As Stephen's condition grows worse, Jane finds married life difficult until she meets Jonathan (Charlie Cox), who conducts the church choir. He has lost a wife and doesn't mind helping out; eventually he and Jane begin exchanging shy, lingering glances.

Time passes, but we don't know how much. The film begins in 1963, we're told, but no other time markers are used.

This is the kind of movie in which babies keep being born, and new actors are cast to play the kids at different ages, with no way to tell which one is which.

"So many years," says Jane during a painful, later scene, when Stephen has made plans to travel without her. In short, it begins as a love story, complete with (literal) fireworks, but winds up as a story of two friends. If the movie had not been about famous people, it probably wouldn't have been made.

The problem with most biopics that cover great spans of time is that they rarely have time to settle in and explore. The movie gives us impressions of things, a general summation of events, but hardly ever a real moment that feels deep and productive.

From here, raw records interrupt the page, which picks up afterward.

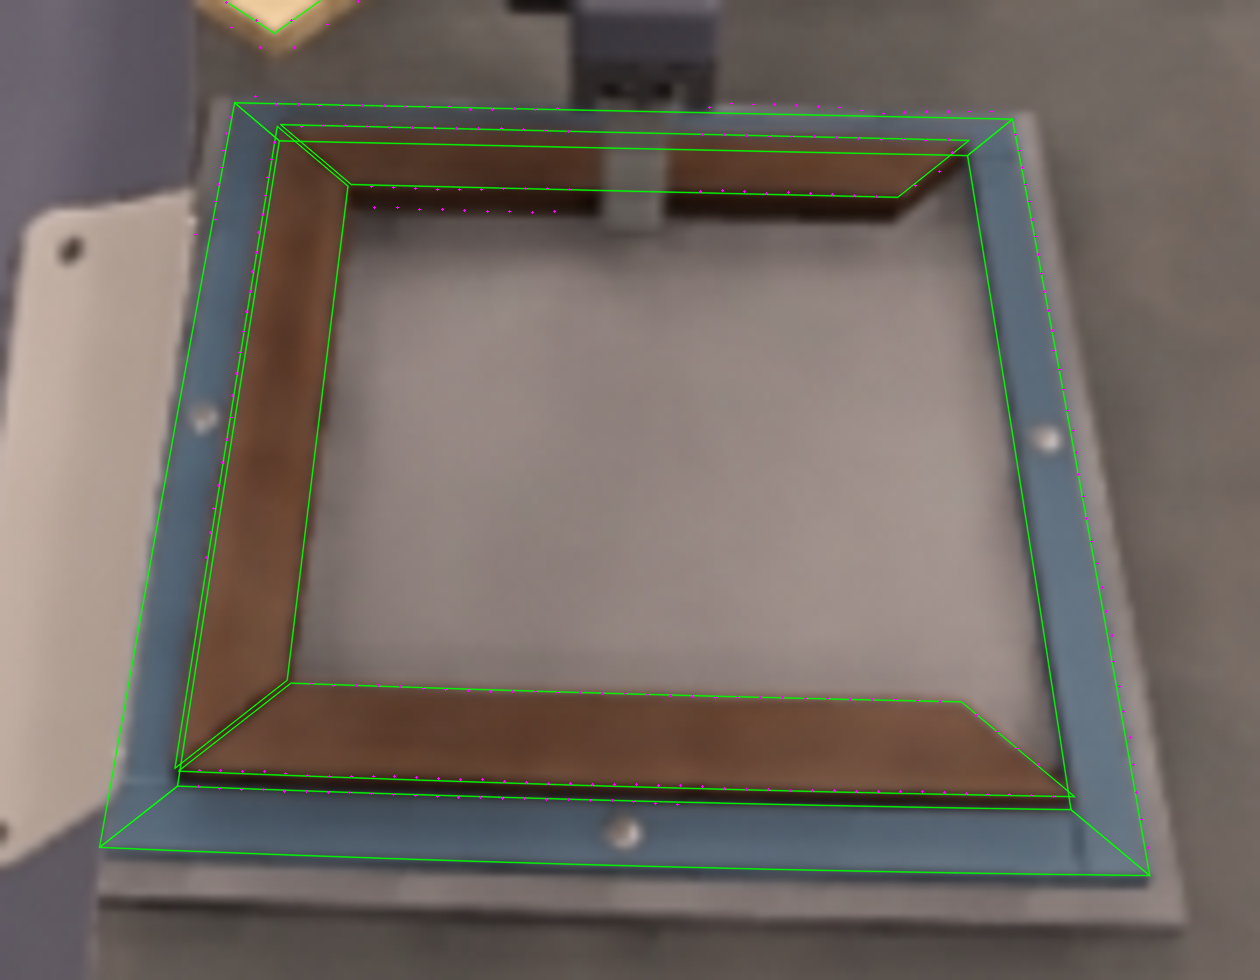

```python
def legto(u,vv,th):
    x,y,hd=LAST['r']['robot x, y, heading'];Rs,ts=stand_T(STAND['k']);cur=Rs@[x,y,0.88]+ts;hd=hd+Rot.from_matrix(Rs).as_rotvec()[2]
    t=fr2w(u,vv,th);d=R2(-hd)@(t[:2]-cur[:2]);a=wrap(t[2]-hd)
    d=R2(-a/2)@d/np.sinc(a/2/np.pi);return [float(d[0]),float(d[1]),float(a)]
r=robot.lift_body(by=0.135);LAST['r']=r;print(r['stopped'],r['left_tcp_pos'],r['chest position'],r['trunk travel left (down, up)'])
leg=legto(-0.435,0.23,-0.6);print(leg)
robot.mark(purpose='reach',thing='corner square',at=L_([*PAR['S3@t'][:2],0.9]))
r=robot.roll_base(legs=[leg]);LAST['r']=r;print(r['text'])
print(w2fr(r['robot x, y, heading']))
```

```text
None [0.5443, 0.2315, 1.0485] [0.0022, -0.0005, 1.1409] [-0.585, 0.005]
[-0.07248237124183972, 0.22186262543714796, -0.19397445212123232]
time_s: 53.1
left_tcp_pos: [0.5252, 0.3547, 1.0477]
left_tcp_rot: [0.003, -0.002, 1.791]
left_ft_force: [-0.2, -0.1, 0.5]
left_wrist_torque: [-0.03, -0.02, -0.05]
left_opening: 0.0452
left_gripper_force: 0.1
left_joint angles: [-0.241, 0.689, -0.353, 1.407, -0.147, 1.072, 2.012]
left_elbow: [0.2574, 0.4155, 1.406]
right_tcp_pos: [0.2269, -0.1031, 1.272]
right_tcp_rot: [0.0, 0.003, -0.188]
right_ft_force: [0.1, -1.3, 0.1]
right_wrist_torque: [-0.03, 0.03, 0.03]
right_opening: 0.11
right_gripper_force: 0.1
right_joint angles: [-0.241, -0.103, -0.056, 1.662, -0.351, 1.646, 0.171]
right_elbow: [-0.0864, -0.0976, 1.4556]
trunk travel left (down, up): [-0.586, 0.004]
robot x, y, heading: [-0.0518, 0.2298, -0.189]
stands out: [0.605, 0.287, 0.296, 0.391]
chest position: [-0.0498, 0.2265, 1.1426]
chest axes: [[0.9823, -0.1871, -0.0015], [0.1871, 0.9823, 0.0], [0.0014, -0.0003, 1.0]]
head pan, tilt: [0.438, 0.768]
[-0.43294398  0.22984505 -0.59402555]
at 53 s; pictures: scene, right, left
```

Director James Marsh once made documentaries like the beautiful, bizarre Wisconsin Death Trip (1999) and the tense, Oscar-winning Man on Wire (2008), but little of that skill or imagination comes through here.

At least The Theory of Everything finds ways to simplify Hawking's theories about time and black holes.

But if you want to see the real Hawking, and learn more about his work, Errol Morris's documentary A Brief History of Time (1991) is highly recommended. It did not win an Oscar, but then, as Stephen remarks, "Another award... what can you do?"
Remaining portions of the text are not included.